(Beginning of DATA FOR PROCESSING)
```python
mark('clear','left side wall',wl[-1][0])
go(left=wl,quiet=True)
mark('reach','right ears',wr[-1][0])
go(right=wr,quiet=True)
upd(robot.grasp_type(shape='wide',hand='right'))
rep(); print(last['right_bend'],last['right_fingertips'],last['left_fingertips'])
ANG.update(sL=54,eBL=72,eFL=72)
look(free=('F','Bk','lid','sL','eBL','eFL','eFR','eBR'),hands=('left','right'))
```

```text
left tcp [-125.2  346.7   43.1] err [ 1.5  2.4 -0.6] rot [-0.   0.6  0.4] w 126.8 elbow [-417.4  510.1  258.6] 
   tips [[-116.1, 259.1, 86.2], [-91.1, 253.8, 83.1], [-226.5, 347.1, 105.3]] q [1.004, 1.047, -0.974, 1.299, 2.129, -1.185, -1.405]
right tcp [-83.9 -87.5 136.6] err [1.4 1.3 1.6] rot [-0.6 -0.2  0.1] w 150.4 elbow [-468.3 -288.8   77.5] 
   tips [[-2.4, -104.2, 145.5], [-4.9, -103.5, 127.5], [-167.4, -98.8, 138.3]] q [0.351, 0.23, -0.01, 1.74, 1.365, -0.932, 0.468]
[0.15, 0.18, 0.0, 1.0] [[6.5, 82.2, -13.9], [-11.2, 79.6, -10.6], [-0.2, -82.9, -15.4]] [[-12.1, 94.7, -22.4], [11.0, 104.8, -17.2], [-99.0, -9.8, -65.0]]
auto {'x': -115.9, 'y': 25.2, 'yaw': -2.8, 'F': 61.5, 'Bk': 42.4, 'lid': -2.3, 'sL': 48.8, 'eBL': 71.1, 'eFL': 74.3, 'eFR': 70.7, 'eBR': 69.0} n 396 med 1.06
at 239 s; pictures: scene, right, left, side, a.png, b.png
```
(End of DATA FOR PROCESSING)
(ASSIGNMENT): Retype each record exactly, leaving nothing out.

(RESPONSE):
```python
mark('clear','left side wall',wl[-1][0])
go(left=wl,quiet=True)
mark('reach','right ears',wr[-1][0])
go(right=wr,quiet=True)
upd(robot.grasp_type(shape='wide',hand='right'))
rep(); print(last['right_bend'],last['right_fingertips'],last['left_fingertips'])
ANG.update(sL=54,eBL=72,eFL=72)
look(free=('F','Bk','lid','sL','eBL','eFL','eFR','eBR'),hands=('left','right'))
```

```text
left tcp [-125.2  346.7   43.1] err [ 1.5  2.4 -0.6] rot [-0.   0.6  0.4] w 126.8 elbow [-417.4  510.1  258.6] 
   tips [[-116.1, 259.1, 86.2], [-91.1, 253.8, 83.1], [-226.5, 347.1, 105.3]] q [1.004, 1.047, -0.974, 1.299, 2.129, -1.185, -1.405]
right tcp [-83.9 -87.5 136.6] err [1.4 1.3 1.6] rot [-0.6 -0.2  0.1] w 150.4 elbow [-468.3 -288.8   77.5] 
   tips [[-2.4, -104.2, 145.5], [-4.9, -103.5, 127.5], [-167.4, -98.8, 138.3]] q [0.351, 0.23, -0.01, 1.74, 1.365, -0.932, 0.468]
[0.15, 0.18, 0.0, 1.0] [[6.5, 82.2, -13.9], [-11.2, 79.6, -10.6], [-0.2, -82.9, -15.4]] [[-12.1, 94.7, -22.4], [11.0, 104.8, -17.2], [-99.0, -9.8, -65.0]]
auto {'x': -115.9, 'y': 25.2, 'yaw': -2.8, 'F': 61.5, 'Bk': 42.4, 'lid': -2.3, 'sL': 48.8, 'eBL': 71.1, 'eFL': 74.3, 'eFR': 70.7, 'eBR': 69.0} n 396 med 1.06
at 239 s; pictures: scene, right, left, side, a.png, b.png
```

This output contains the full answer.